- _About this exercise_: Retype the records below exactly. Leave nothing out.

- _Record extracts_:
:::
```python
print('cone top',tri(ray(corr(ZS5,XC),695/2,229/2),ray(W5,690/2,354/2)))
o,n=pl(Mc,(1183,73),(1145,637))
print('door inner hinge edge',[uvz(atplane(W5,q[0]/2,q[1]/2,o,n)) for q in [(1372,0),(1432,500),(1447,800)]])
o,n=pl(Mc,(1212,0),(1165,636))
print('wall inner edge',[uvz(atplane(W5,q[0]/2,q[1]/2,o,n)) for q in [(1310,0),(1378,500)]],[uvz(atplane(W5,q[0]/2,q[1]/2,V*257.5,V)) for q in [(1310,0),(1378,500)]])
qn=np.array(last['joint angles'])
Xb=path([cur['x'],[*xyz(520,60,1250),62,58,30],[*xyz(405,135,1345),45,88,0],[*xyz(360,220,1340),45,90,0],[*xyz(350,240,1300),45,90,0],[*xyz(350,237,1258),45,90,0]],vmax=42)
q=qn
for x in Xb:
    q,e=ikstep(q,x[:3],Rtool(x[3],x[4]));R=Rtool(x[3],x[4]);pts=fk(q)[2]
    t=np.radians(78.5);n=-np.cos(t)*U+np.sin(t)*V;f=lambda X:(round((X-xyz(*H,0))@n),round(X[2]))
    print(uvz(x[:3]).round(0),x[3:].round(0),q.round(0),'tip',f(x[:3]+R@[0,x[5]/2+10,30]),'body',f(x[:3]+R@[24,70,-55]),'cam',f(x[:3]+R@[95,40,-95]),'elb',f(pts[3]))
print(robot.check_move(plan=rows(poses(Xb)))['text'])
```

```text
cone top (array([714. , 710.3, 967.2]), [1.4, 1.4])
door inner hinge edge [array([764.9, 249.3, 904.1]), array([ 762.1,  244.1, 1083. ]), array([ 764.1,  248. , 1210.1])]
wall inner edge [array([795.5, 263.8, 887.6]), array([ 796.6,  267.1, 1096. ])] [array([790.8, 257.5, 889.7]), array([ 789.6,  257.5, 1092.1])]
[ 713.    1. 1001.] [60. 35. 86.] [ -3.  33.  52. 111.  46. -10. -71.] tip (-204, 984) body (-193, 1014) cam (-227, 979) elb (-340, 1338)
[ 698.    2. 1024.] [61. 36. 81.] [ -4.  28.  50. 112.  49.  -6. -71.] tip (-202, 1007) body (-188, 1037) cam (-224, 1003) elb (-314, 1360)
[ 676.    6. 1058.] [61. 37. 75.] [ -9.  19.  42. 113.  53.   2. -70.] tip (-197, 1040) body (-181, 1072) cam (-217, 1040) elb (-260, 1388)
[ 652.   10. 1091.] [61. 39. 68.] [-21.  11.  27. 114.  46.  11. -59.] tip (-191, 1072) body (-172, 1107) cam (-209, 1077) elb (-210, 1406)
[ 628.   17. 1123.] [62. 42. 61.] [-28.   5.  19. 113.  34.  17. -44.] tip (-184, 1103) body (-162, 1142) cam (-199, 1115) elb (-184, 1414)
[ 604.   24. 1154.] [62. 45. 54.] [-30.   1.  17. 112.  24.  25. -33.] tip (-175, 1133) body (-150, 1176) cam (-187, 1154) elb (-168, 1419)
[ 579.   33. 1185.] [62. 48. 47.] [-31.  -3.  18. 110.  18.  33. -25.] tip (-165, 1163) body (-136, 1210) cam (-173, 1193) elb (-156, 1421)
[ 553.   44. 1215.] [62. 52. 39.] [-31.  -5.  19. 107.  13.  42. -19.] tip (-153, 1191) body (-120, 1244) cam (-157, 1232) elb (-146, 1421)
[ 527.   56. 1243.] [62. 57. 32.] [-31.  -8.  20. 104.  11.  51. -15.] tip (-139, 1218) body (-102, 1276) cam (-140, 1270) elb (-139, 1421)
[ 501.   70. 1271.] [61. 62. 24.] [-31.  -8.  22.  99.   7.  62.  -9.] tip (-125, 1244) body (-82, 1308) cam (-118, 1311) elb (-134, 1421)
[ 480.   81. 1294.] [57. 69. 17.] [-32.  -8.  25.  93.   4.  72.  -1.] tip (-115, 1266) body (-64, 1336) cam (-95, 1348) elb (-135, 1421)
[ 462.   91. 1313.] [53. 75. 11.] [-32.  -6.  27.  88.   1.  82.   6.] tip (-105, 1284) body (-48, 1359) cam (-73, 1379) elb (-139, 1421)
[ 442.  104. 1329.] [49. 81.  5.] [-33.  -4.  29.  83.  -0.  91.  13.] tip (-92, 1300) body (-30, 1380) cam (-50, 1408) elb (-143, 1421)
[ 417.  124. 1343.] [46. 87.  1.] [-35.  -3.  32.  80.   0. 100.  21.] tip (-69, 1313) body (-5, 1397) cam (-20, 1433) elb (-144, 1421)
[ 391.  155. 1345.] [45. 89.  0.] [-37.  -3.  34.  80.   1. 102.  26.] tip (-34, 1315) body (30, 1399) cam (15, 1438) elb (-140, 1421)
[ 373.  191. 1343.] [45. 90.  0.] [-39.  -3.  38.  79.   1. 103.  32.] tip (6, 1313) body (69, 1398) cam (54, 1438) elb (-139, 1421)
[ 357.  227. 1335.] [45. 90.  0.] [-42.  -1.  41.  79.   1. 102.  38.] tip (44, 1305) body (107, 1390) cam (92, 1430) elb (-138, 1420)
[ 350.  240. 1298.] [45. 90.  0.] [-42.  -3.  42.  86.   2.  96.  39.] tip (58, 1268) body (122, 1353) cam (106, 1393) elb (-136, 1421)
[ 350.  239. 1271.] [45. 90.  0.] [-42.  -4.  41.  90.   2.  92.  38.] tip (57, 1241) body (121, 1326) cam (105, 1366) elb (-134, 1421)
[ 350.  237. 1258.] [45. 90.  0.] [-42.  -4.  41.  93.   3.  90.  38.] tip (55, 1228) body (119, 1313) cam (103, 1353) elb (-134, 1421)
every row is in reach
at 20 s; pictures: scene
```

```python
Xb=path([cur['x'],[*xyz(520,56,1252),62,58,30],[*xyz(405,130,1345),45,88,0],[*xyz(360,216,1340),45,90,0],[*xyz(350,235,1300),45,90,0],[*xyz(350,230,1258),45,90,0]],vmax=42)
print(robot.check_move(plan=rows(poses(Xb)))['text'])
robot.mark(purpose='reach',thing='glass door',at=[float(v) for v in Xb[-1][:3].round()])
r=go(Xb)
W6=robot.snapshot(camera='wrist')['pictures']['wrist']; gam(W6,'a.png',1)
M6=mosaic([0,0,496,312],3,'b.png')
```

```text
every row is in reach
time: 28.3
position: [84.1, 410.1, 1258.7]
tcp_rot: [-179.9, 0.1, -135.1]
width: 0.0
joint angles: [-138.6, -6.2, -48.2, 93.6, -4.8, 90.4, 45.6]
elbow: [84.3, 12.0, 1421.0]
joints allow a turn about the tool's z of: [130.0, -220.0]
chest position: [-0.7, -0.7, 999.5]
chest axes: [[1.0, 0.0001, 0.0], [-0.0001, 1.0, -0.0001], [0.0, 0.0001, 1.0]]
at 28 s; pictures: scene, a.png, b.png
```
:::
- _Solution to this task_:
```python
print('cone top',tri(ray(corr(ZS5,XC),695/2,229/2),ray(W5,690/2,354/2)))
o,n=pl(Mc,(1183,73),(1145,637))
print('door inner hinge edge',[uvz(atplane(W5,q[0]/2,q[1]/2,o,n)) for q in [(1372,0),(1432,500),(1447,800)]])
o,n=pl(Mc,(1212,0),(1165,636))
print('wall inner edge',[uvz(atplane(W5,q[0]/2,q[1]/2,o,n)) for q in [(1310,0),(1378,500)]],[uvz(atplane(W5,q[0]/2,q[1]/2,V*257.5,V)) for q in [(1310,0),(1378,500)]])
qn=np.array(last['joint angles'])
Xb=path([cur['x'],[*xyz(520,60,1250),62,58,30],[*xyz(405,135,1345),45,88,0],[*xyz(360,220,1340),45,90,0],[*xyz(350,240,1300),45,90,0],[*xyz(350,237,1258),45,90,0]],vmax=42)
q=qn
for x in Xb:
    q,e=ikstep(q,x[:3],Rtool(x[3],x[4]));R=Rtool(x[3],x[4]);pts=fk(q)[2]
    t=np.radians(78.5);n=-np.cos(t)*U+np.sin(t)*V;f=lambda X:(round((X-xyz(*H,0))@n),round(X[2]))
    print(uvz(x[:3]).round(0),x[3:].round(0),q.round(0),'tip',f(x[:3]+R@[0,x[5]/2+10,30]),'body',f(x[:3]+R@[24,70,-55]),'cam',f(x[:3]+R@[95,40,-95]),'elb',f(pts[3]))
print(robot.check_move(plan=rows(poses(Xb)))['text'])
```

```text
cone top (array([714. , 710.3, 967.2]), [1.4, 1.4])
door inner hinge edge [array([764.9, 249.3, 904.1]), array([ 762.1,  244.1, 1083. ]), array([ 764.1,  248. , 1210.1])]
wall inner edge [array([795.5, 263.8, 887.6]), array([ 796.6,  267.1, 1096. ])] [array([790.8, 257.5, 889.7]), array([ 789.6,  257.5, 1092.1])]
[ 713.    1. 1001.] [60. 35. 86.] [ -3.  33.  52. 111.  46. -10. -71.] tip (-204, 984) body (-193, 1014) cam (-227, 979) elb (-340, 1338)
[ 698.    2. 1024.] [61. 36. 81.] [ -4.  28.  50. 112.  49.  -6. -71.] tip (-202, 1007) body (-188, 1037) cam (-224, 1003) elb (-314, 1360)
[ 676.    6. 1058.] [61. 37. 75.] [ -9.  19.  42. 113.  53.   2. -70.] tip (-197, 1040) body (-181, 1072) cam (-217, 1040) elb (-260, 1388)
[ 652.   10. 1091.] [61. 39. 68.] [-21.  11.  27. 114.  46.  11. -59.] tip (-191, 1072) body (-172, 1107) cam (-209, 1077) elb (-210, 1406)
[ 628.   17. 1123.] [62. 42. 61.] [-28.   5.  19. 113.  34.  17. -44.] tip (-184, 1103) body (-162, 1142) cam (-199, 1115) elb (-184, 1414)
[ 604.   24. 1154.] [62. 45. 54.] [-30.   1.  17. 112.  24.  25. -33.] tip (-175, 1133) body (-150, 1176) cam (-187, 1154) elb (-168, 1419)
[ 579.   33. 1185.] [62. 48. 47.] [-31.  -3.  18. 110.  18.  33. -25.] tip (-165, 1163) body (-136, 1210) cam (-173, 1193) elb (-156, 1421)
[ 553.   44. 1215.] [62. 52. 39.] [-31.  -5.  19. 107.  13.  42. -19.] tip (-153, 1191) body (-120, 1244) cam (-157, 1232) elb (-146, 1421)
[ 527.   56. 1243.] [62. 57. 32.] [-31.  -8.  20. 104.  11.  51. -15.] tip (-139, 1218) body (-102, 1276) cam (-140, 1270) elb (-139, 1421)
[ 501.   70. 1271.] [61. 62. 24.] [-31.  -8.  22.  99.   7.  62.  -9.] tip (-125, 1244) body (-82, 1308) cam (-118, 1311) elb (-134, 1421)
[ 480.   81. 1294.] [57. 69. 17.] [-32.  -8.  25.  93.   4.  72.  -1.] tip (-115, 1266) body (-64, 1336) cam (-95, 1348) elb (-135, 1421)
[ 462.   91. 1313.] [53. 75. 11.] [-32.  -6.  27.  88.   1.  82.   6.] tip (-105, 1284) body (-48, 1359) cam (-73, 1379) elb (-139, 1421)
[ 442.  104. 1329.] [49. 81.  5.] [-33.  -4.  29.  83.  -0.  91.  13.] tip (-92, 1300) body (-30, 1380) cam (-50, 1408) elb (-143, 1421)
[ 417.  124. 1343.] [46. 87.  1.] [-35.  -3.  32.  80.   0. 100.  21.] tip (-69, 1313) body (-5, 1397) cam (-20, 1433) elb (-144, 1421)
[ 391.  155. 1345.] [45. 89.  0.] [-37.  -3.  34.  80.   1. 102.  26.] tip (-34, 1315) body (30, 1399) cam (15, 1438) elb (-140, 1421)
[ 373.  191. 1343.] [45. 90.  0.] [-39.  -3.  38.  79.   1. 103.  32.] tip (6, 1313) body (69, 1398) cam (54, 1438) elb (-139, 1421)
[ 357.  227. 1335.] [45. 90.  0.] [-42.  -1.  41.  79.   1. 102.  38.] tip (44, 1305) body (107, 1390) cam (92, 1430) elb (-138, 1420)
[ 350.  240. 1298.] [45. 90.  0.] [-42.  -3.  42.  86.   2.  96.  39.] tip (58, 1268) body (122, 1353) cam (106, 1393) elb (-136, 1421)
[ 350.  239. 1271.] [45. 90.  0.] [-42.  -4.  41.  90.   2.  92.  38.] tip (57, 1241) body (121, 1326) cam (105, 1366) elb (-134, 1421)
[ 350.  237. 1258.] [45. 90.  0.] [-42.  -4.  41.  93.   3.  90.  38.] tip (55, 1228) body (119, 1313) cam (103, 1353) elb (-134, 1421)
every row is in reach
at 20 s; pictures: scene
```

```python
Xb=path([cur['x'],[*xyz(520,56,1252),62,58,30],[*xyz(405,130,1345),45,88,0],[*xyz(360,216,1340),45,90,0],[*xyz(350,235,1300),45,90,0],[*xyz(350,230,1258),45,90,0]],vmax=42)
print(robot.check_move(plan=rows(poses(Xb)))['text'])
robot.mark(purpose='reach',thing='glass door',at=[float(v) for v in Xb[-1][:3].round()])
r=go(Xb)
W6=robot.snapshot(camera='wrist')['pictures']['wrist']; gam(W6,'a.png',1)
M6=mosaic([0,0,496,312],3,'b.png')
```

```text
every row is in reach
time: 28.3
position: [84.1, 410.1, 1258.7]
tcp_rot: [-179.9, 0.1, -135.1]
width: 0.0
joint angles: [-138.6, -6.2, -48.2, 93.6, -4.8, 90.4, 45.6]
elbow: [84.3, 12.0, 1421.0]
joints allow a turn about the tool's z of: [130.0, -220.0]
chest position: [-0.7, -0.7, 999.5]
chest axes: [[1.0, 0.0001, 0.0], [-0.0001, 1.0, -0.0001], [0.0, 0.0001, 1.0]]
at 28 s; pictures: scene, a.png, b.png
```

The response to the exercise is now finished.